冒頭は宗教施設や反対運動の過激なデモ模様がレトロな村を舞台とするホラーを感じさせました。そこから監視カメラで囲まれた宗教施設の火災の謎、教祖の死、そしてそれを切っ掛けに生まれた主人公の頭の中に入り込んだ意思。という具合にどんな物語に展開するのか予想できないワクワク感のある読書でした。
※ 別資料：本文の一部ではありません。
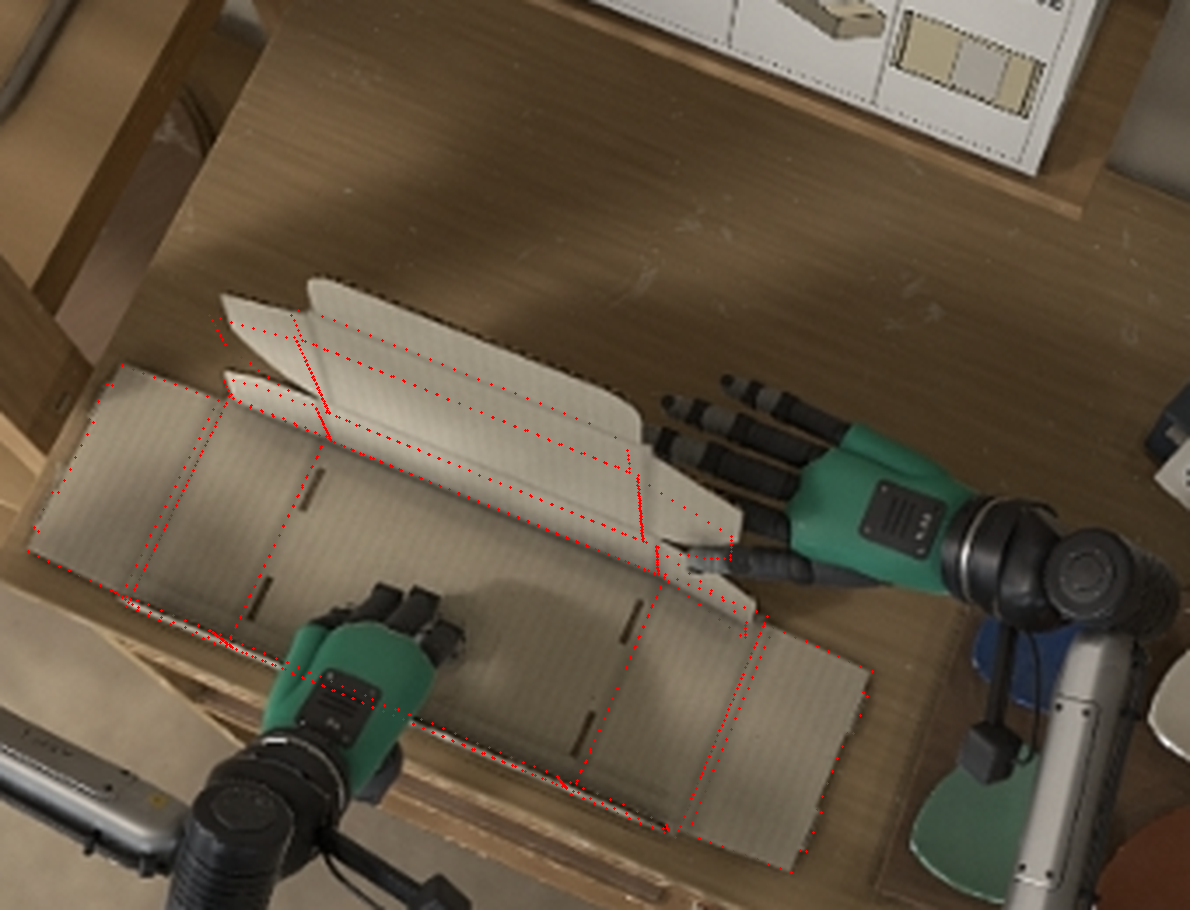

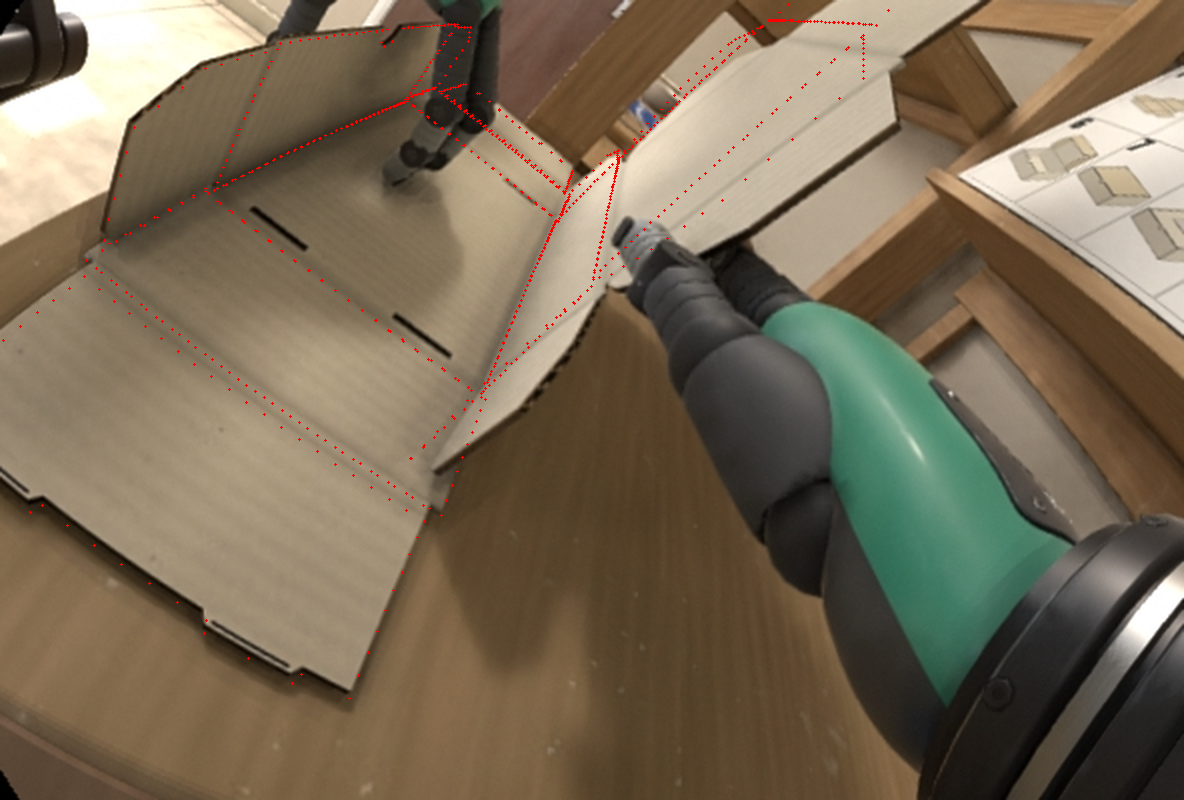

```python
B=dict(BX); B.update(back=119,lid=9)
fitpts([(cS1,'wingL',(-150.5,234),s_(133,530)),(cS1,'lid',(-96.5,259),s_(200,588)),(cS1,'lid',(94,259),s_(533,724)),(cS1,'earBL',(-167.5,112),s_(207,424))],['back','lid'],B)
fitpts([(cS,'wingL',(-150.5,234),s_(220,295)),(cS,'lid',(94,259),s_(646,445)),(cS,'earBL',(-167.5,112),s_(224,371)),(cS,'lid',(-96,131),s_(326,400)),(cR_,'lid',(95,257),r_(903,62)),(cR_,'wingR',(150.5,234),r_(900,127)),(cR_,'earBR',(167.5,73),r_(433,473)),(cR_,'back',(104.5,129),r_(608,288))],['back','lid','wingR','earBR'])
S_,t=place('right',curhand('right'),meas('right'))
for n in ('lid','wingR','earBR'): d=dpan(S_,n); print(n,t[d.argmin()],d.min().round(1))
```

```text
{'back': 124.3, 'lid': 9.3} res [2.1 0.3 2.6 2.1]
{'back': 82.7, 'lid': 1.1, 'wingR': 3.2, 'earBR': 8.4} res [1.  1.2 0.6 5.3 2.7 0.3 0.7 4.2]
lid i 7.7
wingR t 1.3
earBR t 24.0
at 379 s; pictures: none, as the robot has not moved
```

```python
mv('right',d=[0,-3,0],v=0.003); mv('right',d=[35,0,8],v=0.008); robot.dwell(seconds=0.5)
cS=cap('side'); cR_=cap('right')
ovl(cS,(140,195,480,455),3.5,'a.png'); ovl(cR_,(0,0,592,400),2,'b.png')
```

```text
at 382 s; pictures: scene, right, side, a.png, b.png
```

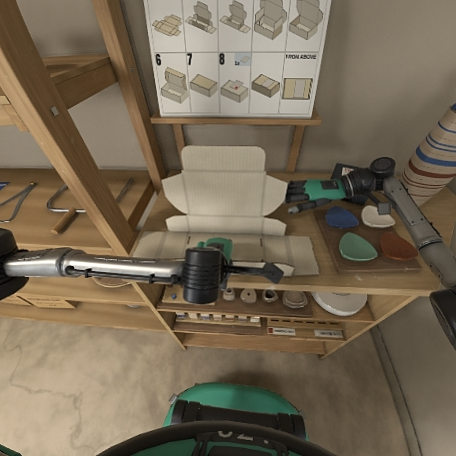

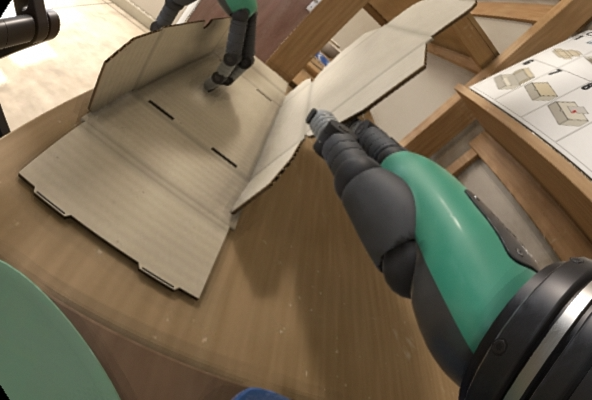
あらすじにある通り、SF、ミステリー、恋愛、など当時には珍しいジャンルミックスの作品です。所々に生まれる奇妙な違和感がホラーやSFでの演出と思いきや、ミステリー的な解法で巧く繋がるスッキリ感もあり、かなり巧妙な作品だと感じました。
恋愛要素についてはとても好みなのですが、惜しむべきはもう少し男性と女性が惹かれ合う切っ掛けを描いて欲しかったです。あまり説明がないので一目惚れ感が凄くて、そんなご縁でこの行動力は違和感です。ベタですが男性側に頼りがいがあったり、知的な要素があったり、女性を助けたとか何かしらのエピソードがちゃんとあれば個人的に非の打ち所がないと感じる作品でした。